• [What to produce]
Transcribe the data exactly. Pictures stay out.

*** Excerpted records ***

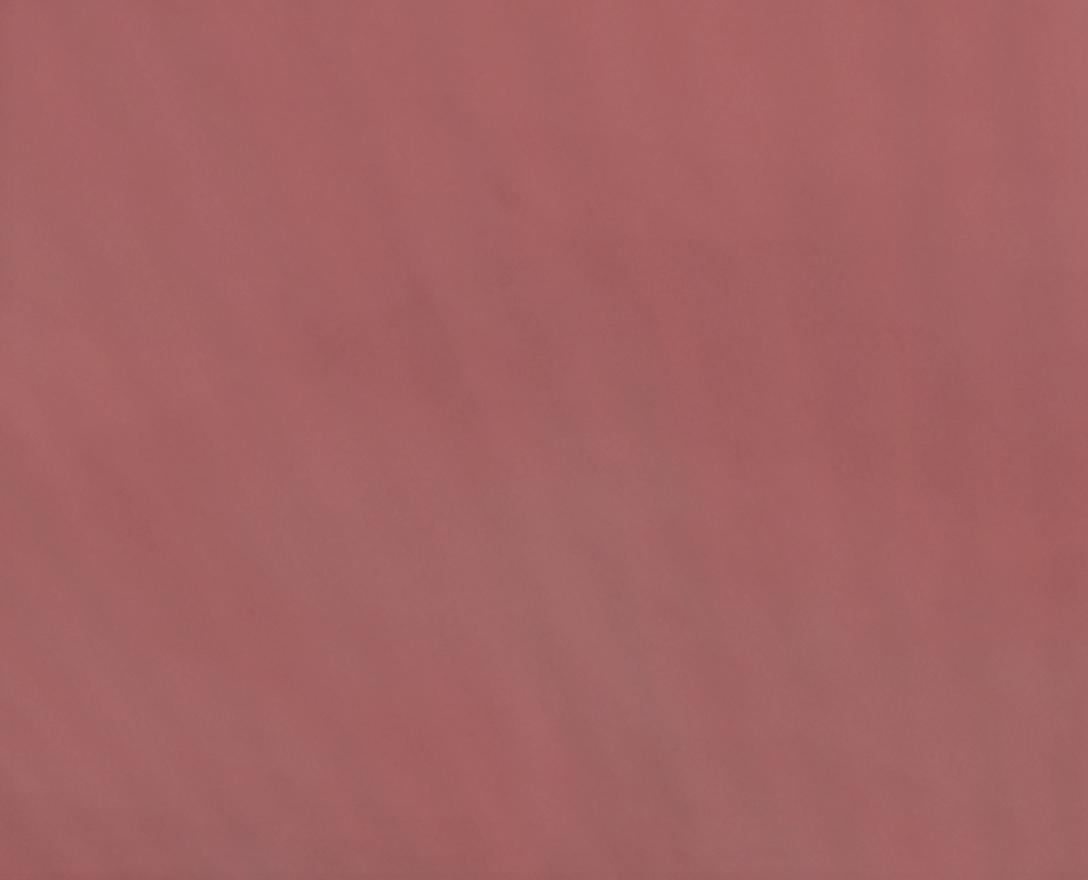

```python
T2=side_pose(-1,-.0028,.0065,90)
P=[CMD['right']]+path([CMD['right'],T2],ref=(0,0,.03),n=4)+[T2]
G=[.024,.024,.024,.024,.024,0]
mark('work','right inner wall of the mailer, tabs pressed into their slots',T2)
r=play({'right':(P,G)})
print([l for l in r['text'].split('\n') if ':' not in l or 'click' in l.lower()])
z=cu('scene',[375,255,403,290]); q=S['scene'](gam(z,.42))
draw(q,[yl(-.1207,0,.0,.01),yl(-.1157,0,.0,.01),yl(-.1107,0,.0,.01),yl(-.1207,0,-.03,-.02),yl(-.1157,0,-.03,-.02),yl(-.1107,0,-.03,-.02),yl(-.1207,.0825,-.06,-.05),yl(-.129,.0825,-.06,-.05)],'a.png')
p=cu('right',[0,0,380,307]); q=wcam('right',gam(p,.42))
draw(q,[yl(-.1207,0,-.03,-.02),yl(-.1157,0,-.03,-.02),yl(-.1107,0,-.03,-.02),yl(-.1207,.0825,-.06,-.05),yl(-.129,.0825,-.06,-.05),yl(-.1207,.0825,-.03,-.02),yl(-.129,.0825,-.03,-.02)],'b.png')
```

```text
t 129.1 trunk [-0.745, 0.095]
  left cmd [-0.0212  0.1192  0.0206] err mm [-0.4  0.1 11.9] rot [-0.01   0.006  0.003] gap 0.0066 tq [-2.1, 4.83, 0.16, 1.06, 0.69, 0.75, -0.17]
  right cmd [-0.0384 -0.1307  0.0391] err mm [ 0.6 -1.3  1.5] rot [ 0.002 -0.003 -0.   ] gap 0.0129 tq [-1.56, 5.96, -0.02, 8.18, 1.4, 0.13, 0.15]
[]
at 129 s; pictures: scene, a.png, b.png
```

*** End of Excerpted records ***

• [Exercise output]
```python
T2=side_pose(-1,-.0028,.0065,90)
P=[CMD['right']]+path([CMD['right'],T2],ref=(0,0,.03),n=4)+[T2]
G=[.024,.024,.024,.024,.024,0]
mark('work','right inner wall of the mailer, tabs pressed into their slots',T2)
r=play({'right':(P,G)})
print([l for l in r['text'].split('\n') if ':' not in l or 'click' in l.lower()])
z=cu('scene',[375,255,403,290]); q=S['scene'](gam(z,.42))
draw(q,[yl(-.1207,0,.0,.01),yl(-.1157,0,.0,.01),yl(-.1107,0,.0,.01),yl(-.1207,0,-.03,-.02),yl(-.1157,0,-.03,-.02),yl(-.1107,0,-.03,-.02),yl(-.1207,.0825,-.06,-.05),yl(-.129,.0825,-.06,-.05)],'a.png')
p=cu('right',[0,0,380,307]); q=wcam('right',gam(p,.42))
draw(q,[yl(-.1207,0,-.03,-.02),yl(-.1157,0,-.03,-.02),yl(-.1107,0,-.03,-.02),yl(-.1207,.0825,-.06,-.05),yl(-.129,.0825,-.06,-.05),yl(-.1207,.0825,-.03,-.02),yl(-.129,.0825,-.03,-.02)],'b.png')
```

```text
t 129.1 trunk [-0.745, 0.095]
  left cmd [-0.0212  0.1192  0.0206] err mm [-0.4  0.1 11.9] rot [-0.01   0.006  0.003] gap 0.0066 tq [-2.1, 4.83, 0.16, 1.06, 0.69, 0.75, -0.17]
  right cmd [-0.0384 -0.1307  0.0391] err mm [ 0.6 -1.3  1.5] rot [ 0.002 -0.003 -0.   ] gap 0.0129 tq [-1.56, 5.96, -0.02, 8.18, 1.4, 0.13, 0.15]
[]
at 129 s; pictures: scene, a.png, b.png
```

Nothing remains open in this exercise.